OPINION: Guest writer

OPINION | RANDY L. HYDE: Love thy neighbor

For the good of all, get the shot

A picture and caption on the front page of the April 25 Arkansas Democrat-Gazette caught my eye and, I admit, got my blood boiling.

The picture is of a pastor in Tuckerman sitting on his front porch bench with a wry smile on his face. The caption says he "would not encourage his congregation to get the vaccines that he calls unproven. 'People don't want to take something or do something because someone said you got to do this.'"

Poor grammar aside, I find his attitude appalling and, frankly, unbiblical.

I sat on my response to this for a few days, wondering if my feelings might moderate a bit, or that my blood might cool. No, that didn't happen. I wonder if that pastor has ever read Jesus' admonition concerning the Great Commandment: that we are to love God with all our heart, mind, and soul, and our neighbor as ourselves.

And lest we think Jesus was the originator of this idea, you will find it firmly ensconced in the Hebrew scriptures as well. It seems to me that one way for us to love our neighbor is to care for that person's health and welfare.

I saw a drawing some weeks ago that depicted a conversation between a mother and daughter. The little girl asked her mommy what the scar was on the upper part of her arm. "It's from my smallpox vaccination," she replied. "Why don't I have one?" her daughter asked. "Because it worked," was the reply.

I grew up in the era of polio, knew others who had suffered from it, heard stories from my mother of how she isolated my brothers and me from those who had been exposed to it. And I remember receiving the vaccinations, an experience I did not appreciate then but certainly do now.

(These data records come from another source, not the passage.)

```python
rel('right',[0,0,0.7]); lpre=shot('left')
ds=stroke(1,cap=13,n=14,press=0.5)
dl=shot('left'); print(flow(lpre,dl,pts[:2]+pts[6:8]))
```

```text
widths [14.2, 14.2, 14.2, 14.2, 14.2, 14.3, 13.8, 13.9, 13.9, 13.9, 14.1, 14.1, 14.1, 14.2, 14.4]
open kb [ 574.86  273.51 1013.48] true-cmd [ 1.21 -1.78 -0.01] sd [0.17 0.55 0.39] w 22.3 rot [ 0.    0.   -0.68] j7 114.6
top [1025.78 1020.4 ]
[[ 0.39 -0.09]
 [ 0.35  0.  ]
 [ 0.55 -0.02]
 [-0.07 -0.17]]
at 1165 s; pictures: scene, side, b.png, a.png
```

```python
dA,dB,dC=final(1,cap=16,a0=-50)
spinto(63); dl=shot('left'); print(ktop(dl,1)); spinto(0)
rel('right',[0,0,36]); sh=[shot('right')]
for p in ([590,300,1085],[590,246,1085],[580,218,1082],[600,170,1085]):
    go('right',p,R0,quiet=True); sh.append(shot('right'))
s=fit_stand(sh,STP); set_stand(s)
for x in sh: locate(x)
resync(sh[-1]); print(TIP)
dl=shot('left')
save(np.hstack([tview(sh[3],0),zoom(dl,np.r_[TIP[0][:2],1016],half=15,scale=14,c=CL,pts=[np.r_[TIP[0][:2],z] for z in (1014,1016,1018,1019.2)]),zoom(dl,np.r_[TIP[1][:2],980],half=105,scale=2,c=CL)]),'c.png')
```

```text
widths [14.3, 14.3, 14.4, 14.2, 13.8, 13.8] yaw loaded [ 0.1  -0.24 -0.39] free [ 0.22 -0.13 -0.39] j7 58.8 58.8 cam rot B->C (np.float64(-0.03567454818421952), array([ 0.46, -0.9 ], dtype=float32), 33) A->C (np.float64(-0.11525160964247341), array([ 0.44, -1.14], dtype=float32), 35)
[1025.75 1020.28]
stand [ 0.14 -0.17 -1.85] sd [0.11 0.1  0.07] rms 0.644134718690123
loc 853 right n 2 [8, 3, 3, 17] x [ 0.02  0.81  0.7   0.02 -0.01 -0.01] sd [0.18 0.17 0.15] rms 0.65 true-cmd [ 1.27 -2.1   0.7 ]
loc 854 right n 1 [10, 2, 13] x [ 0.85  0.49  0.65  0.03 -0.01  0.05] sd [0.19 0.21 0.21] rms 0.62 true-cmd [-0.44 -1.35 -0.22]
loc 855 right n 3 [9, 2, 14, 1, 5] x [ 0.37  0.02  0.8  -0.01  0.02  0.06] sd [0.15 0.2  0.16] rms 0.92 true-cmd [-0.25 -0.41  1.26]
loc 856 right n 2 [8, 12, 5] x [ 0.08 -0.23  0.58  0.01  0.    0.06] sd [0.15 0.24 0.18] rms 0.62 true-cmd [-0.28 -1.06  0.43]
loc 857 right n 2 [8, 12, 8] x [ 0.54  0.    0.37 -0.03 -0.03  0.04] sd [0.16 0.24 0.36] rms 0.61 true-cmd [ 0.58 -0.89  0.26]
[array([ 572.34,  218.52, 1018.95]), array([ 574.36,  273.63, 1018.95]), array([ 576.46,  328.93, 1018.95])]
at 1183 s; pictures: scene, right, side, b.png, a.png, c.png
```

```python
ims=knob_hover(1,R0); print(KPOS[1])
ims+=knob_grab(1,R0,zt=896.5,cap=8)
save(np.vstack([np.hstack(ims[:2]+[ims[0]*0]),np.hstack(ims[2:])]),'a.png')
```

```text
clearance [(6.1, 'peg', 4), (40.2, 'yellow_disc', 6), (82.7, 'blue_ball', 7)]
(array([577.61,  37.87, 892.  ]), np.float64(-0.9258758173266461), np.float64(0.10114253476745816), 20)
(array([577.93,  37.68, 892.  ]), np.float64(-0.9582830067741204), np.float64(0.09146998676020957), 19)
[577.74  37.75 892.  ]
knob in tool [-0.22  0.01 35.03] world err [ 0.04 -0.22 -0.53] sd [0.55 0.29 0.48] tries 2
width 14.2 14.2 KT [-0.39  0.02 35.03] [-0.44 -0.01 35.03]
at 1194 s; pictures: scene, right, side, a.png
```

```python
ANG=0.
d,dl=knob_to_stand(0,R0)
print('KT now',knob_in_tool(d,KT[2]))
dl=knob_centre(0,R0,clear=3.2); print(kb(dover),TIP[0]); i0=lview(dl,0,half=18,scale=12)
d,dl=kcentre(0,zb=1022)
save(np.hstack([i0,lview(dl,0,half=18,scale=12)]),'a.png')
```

I've been a Rotarian since the late 1980s when Rotary International picked up the mantle of eliminating polio throughout the world. In those 30-plus years we have made great strides in reaching our goal, but we're not quite there. Why? Because there are pockets of people in other parts of the world who distrust our motives and fight against those who administer what is not now a needle-induced vaccine but a simple drop on the tongue. They seem to think it is some Western-conceived domination plot.

I never thought I would see that happening in my own country. Fortunately, when Jonas Salk invented the vaccine, there was little resistance here in the United States. We did not hear people saying they didn't want to take it "because someone said you got to do this."

We trusted that this would provide the necessary response to a horrible, crippling disease. We gladly responded. And while polio is still found in some parts of the world, that is not true here in our country.

If you have not yet received your vaccination(s), I encourage you to do so as soon as possible. Do it, please, as an act of faith and love.

And finally, until the pandemic is ended, why resist wearing a mask in public? While you may be protected by means of a vaccination (and if you are, good for you), you might encounter someone who is not.

That person is your neighbor, and to love that neighbor is to seek his or her welfare. From my perspective, doing all you can to overcome our current pandemic is a spiritual issue ... even when your blood is boiling.


Randy L. Hyde lives in Little Rock and is a retired pastor.